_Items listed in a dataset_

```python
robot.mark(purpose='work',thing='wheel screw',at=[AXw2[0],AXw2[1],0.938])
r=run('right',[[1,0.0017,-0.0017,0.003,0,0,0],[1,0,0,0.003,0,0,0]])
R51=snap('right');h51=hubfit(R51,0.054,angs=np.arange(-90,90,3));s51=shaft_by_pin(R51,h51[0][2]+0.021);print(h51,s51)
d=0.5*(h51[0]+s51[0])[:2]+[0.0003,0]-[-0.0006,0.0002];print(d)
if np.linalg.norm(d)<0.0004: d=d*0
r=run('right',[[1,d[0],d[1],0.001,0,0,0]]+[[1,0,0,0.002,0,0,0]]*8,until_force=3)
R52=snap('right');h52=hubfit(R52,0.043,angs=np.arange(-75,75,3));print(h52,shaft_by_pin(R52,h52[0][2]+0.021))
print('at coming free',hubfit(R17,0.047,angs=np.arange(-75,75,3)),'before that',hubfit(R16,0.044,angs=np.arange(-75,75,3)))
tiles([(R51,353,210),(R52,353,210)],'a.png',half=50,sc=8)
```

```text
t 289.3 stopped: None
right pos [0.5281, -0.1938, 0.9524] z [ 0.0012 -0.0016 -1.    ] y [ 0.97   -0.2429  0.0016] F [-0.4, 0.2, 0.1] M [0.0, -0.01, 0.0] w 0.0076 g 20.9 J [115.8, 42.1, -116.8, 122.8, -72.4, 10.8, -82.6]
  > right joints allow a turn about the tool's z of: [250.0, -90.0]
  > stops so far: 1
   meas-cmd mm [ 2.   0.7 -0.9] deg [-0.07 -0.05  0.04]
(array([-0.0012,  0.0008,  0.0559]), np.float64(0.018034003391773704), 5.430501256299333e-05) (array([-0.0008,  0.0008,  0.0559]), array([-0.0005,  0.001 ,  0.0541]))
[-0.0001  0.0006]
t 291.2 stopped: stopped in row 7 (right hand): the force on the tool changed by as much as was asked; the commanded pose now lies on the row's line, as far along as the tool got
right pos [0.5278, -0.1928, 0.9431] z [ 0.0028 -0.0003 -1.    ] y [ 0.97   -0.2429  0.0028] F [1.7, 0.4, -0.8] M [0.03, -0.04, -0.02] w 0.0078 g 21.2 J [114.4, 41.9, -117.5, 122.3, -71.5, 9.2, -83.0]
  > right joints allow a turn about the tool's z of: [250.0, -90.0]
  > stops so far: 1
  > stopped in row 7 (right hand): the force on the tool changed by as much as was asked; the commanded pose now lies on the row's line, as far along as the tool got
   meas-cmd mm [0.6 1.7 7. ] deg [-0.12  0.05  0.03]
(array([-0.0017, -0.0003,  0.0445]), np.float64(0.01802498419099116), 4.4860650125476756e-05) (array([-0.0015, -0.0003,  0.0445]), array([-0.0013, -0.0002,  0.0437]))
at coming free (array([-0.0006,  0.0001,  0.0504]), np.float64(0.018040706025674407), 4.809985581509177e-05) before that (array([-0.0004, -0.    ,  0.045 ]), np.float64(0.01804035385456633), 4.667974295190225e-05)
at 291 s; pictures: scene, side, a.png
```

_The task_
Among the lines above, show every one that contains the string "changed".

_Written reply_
t 291.2 stopped: stopped in row 7 (right hand): the force on the tool changed by as much as was asked; the commanded pose now lies on the row's line, as far along as the tool got
  > stopped in row 7 (right hand): the force on the tool changed by as much as was asked; the commanded pose now lies on the row's line, as far along as the tool got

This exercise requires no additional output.